YLKI menilai seharusnya bukan PPN yang dinaikkan. Selain dari PPN yang merugikan rakyat, pemerintah justru membatalkan atau tidak menaikkan cukai rokok dan minuman manis yang seharusnya bisa menjadi alternatif untuk meningkatkan pendapatan negara tanpa membebani masyarakat.

Penerapan cukai rokok dan minuman manis juga memiliki manfaat ganda, yaitu meningkatkan pendapatan dan mengendalikan dampak kesehatan.
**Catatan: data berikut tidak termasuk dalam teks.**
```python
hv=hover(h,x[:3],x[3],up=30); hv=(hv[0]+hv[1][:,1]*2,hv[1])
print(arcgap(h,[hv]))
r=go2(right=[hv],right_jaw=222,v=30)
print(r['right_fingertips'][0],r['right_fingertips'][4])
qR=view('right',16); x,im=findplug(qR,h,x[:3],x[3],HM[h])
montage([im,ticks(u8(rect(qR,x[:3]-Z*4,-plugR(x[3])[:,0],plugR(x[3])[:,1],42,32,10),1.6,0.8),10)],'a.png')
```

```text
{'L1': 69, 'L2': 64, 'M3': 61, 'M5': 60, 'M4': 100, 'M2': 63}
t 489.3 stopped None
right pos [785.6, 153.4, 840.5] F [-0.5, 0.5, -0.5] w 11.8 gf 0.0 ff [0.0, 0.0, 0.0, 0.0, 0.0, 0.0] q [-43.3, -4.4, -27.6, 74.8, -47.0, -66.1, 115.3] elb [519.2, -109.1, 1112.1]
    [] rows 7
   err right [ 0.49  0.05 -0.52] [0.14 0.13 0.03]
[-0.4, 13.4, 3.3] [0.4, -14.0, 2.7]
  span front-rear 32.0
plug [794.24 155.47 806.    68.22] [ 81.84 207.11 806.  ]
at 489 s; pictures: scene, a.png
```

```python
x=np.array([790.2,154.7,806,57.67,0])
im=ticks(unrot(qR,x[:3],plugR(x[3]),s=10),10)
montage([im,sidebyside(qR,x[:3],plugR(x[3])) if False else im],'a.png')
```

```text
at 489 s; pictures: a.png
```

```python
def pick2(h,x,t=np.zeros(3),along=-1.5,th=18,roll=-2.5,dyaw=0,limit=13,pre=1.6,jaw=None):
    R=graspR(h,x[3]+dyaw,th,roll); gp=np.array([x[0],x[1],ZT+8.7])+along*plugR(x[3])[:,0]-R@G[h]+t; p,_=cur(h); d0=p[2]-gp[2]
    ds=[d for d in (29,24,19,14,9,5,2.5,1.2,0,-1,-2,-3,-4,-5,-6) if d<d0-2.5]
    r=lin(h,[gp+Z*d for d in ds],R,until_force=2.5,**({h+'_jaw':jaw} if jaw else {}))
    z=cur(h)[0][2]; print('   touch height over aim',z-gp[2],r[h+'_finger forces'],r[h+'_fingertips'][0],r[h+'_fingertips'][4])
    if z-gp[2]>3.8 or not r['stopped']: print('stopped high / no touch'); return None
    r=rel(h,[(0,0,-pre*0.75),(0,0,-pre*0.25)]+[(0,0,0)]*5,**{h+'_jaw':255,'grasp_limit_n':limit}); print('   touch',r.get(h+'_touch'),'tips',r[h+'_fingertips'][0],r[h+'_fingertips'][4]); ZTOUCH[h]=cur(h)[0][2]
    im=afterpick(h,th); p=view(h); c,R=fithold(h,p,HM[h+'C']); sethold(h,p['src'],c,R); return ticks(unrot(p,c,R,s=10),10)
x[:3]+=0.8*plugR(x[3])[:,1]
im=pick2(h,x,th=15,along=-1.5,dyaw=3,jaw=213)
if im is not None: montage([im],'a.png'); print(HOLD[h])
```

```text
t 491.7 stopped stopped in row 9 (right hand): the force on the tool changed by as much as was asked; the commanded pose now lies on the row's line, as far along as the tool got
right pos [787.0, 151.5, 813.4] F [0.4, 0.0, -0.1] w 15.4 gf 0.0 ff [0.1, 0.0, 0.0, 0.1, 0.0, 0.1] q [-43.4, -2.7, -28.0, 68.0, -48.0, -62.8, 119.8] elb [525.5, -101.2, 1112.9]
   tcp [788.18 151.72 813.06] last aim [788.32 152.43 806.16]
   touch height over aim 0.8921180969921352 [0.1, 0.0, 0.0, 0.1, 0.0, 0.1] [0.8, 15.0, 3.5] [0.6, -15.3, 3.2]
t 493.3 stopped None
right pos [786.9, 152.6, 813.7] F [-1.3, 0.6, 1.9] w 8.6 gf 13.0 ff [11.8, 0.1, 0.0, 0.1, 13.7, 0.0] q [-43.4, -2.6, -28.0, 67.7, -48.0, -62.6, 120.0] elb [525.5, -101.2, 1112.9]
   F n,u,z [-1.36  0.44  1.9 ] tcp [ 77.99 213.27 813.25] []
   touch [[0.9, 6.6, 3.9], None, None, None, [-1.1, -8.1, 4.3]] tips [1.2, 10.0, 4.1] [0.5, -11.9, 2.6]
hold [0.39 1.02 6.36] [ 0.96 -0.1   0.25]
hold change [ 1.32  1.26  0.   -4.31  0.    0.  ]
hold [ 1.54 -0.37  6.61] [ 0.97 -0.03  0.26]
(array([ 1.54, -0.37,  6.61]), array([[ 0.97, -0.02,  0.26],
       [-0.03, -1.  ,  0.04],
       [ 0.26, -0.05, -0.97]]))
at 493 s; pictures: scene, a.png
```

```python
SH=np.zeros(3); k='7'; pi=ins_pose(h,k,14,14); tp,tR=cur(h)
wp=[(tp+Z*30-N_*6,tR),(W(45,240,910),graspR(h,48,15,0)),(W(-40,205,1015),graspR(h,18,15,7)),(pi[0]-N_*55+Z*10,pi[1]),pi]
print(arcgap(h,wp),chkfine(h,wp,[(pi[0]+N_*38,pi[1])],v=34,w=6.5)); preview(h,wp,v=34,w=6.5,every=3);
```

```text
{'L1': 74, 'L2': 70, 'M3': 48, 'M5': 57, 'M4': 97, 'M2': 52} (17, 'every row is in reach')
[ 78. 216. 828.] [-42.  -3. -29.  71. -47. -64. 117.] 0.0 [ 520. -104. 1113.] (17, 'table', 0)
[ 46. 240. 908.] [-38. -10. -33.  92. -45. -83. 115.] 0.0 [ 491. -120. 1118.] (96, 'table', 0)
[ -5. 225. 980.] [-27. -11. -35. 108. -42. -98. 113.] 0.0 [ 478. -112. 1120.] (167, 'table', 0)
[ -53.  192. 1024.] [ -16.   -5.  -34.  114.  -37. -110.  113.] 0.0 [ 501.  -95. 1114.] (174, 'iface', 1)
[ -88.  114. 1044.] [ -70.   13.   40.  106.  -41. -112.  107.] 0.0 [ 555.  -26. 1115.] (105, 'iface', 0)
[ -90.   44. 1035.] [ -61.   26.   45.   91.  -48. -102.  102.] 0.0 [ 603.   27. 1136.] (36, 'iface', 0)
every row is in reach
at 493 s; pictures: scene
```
Oleh karena itu, kebijakan yang lebih rasional dan berimbang perlu diambil oleh pemerintah. "YLKI mengusulkan agar pemerintah menangguhkan atau bahkan membatalkan rencana kenaikan PPN 12 persen," kata Indah.

Dia menambahkan langkah itu dianggap sebagai solusi yang lebih bijaksana dalam melindungi daya beli masyarakat dan menjaga stabilitas ekonomi Indonesia ke depan.(fajar)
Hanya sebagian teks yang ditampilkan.